Extreme synthetic conditions create material with a seemingly implausible electron count

An image showing uncommon structural and bonding properties in Ag16B4O10

Source: © Martin Jansen/Max Planck Institute for Solid State Research

Ag16B4O10 has a rather unusual structure

Chemists in Germany have isolated a silver-rich oxide with an electron count in conflict with its physical properties.1 The team has rationalised its observations by attributing them to an unusual bonding scenario featuring an extra stabilising interaction between silver atoms.

Martin Jansen’s group at the Max Planck Institute for Solid State Research has been making oxides with a high silver content. One of which is Ag16B4O10, which they formed using high oxygen pressure and carefully controlled temperatures in a solid-state reaction. On defining its properties and structure using conductivity and magnetic susceptibility measurements, x-ray diffraction and theoretical calculations they encountered a few surprises.

The team discovered the compound features rare tetrahedral B4O108- anions embedded in a network of silver atoms. When assigned standard oxidation states, the silver atom structure accommodates eight excess electrons, giving each silver atom an oxidation state of +1/2. This type of compound is termed subvalent and usually presents metallic conductivity, due to its extra electrons. Ag16B4O10, however, displays semiconductive properties and paired electrons, conflicting with existing models.

Its discoverers pose that silver tetrahedra trap the paired electrons in bonding molecular orbitals, preventing free movement and conductivity. The synergy between these trapped electrons and conventional covalent, ionic and closed-shell d10–d10 bonding stabilises Ag16B4O10 in air, even at ambient conditions – a feature that might surprise chemists who generally associate exotic bonding features with fragile and explosive compounds. ‘Spontaneous formation of such a solid bearing an excess of electrons while applying distinctly oxidising conditions underpins the remarkable stability of such a configuration,’ comments Jansen.

‘Materials like this challenge our preconceptions,’ comments Paul Attfield an expert in materials science under extreme conditions at the University of Edinburgh, UK. ‘It’s unlikely that anyone would have predicted this composition, so it underlines the importance of careful synthetic exploration and occasional good luck!’

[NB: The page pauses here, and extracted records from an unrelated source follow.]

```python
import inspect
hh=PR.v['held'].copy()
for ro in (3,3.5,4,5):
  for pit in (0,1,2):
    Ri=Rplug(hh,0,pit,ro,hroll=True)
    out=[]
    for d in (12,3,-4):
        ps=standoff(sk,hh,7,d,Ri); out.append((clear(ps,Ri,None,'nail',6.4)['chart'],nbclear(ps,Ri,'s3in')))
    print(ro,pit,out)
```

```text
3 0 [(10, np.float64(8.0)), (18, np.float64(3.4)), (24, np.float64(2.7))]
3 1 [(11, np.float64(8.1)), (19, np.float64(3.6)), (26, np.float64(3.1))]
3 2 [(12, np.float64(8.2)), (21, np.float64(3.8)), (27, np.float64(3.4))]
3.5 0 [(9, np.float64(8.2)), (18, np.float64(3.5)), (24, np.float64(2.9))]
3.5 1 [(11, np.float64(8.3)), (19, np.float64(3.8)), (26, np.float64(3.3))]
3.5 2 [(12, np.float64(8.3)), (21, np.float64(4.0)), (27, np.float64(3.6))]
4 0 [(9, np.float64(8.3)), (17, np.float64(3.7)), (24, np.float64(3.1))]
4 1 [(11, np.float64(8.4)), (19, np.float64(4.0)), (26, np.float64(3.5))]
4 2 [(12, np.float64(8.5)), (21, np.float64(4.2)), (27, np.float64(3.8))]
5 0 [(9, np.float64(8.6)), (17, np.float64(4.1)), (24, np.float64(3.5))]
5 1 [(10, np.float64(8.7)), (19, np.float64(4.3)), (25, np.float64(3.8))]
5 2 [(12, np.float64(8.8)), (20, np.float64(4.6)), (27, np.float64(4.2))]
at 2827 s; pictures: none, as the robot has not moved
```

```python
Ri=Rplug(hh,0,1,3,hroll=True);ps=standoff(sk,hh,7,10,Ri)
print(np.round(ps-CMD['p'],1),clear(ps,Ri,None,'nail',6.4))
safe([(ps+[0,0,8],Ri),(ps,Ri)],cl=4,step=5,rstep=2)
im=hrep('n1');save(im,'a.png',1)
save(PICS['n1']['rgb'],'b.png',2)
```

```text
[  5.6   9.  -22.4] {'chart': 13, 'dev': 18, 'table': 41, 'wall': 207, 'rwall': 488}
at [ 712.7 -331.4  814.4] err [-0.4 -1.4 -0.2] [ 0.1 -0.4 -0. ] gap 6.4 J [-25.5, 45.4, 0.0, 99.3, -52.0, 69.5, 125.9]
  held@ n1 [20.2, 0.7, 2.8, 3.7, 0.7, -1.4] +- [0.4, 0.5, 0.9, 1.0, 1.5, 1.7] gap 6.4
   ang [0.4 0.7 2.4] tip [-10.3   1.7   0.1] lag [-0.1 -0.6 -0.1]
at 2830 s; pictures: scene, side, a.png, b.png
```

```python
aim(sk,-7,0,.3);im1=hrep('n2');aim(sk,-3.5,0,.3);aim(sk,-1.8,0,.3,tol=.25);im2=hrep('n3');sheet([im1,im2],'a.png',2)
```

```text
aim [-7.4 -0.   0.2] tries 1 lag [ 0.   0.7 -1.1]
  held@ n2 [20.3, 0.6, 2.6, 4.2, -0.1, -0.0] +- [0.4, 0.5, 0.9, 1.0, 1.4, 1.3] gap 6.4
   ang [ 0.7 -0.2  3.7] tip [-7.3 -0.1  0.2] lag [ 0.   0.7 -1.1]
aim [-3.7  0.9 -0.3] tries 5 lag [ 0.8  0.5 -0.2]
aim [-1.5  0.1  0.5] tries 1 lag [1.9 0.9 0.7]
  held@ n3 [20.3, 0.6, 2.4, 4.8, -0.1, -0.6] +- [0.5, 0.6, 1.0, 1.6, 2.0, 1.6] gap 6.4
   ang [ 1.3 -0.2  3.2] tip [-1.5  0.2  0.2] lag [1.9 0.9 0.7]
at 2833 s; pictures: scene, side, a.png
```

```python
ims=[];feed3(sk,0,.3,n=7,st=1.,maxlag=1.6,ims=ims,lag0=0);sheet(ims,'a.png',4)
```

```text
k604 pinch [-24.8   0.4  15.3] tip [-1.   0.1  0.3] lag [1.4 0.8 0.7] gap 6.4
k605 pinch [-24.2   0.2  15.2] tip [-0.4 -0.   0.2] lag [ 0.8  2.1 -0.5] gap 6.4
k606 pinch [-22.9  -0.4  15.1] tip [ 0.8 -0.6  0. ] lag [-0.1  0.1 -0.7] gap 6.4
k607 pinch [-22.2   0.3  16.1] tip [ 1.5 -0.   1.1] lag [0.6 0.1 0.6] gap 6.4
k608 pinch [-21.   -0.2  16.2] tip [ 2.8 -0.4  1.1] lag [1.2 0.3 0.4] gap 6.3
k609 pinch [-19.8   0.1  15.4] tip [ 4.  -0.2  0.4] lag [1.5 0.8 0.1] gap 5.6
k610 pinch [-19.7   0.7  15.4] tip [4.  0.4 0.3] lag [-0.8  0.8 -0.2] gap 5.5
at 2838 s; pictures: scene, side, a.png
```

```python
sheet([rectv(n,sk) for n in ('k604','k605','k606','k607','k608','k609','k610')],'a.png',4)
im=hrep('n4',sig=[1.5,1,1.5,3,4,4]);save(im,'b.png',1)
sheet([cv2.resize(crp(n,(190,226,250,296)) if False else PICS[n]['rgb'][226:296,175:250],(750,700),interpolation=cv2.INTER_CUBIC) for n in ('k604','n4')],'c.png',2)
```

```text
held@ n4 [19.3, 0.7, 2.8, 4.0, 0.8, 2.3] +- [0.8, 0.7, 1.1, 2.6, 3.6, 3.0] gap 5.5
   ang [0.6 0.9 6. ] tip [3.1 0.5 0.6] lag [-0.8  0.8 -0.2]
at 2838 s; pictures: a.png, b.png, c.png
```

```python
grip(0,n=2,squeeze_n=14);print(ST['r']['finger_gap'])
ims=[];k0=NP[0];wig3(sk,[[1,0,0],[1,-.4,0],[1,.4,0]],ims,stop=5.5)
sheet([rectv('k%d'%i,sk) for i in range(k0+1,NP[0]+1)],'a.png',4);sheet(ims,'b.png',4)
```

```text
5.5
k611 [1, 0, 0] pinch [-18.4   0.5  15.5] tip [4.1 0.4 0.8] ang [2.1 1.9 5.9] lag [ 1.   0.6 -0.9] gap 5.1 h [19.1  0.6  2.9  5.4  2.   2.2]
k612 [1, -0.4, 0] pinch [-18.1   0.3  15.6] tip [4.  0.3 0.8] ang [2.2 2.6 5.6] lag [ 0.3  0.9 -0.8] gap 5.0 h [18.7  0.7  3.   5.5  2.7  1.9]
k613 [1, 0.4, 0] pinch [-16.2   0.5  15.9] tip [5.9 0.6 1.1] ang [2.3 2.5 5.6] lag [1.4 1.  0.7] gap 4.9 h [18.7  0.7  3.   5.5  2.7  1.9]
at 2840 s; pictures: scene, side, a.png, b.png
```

Jansen previously predicted that subvalent structures are accessible in silver-rich oxide materials but few example compounds have been prepared.2 ‘Preparing the material resembles a tightrope walk – the small window of conditions allowing formation of such a subvalent silver oxide is not predictable and has to be explored empirically,’ he adds.

To develop this phenomenon into a textbook bonding scheme, chemists need to make more of these metal-rich oxide compounds. Jansen hopes that others will be ‘encouraged to intensify work in this direction, in particular since the subtleties of electron localisation may give rise to interesting physical properties.’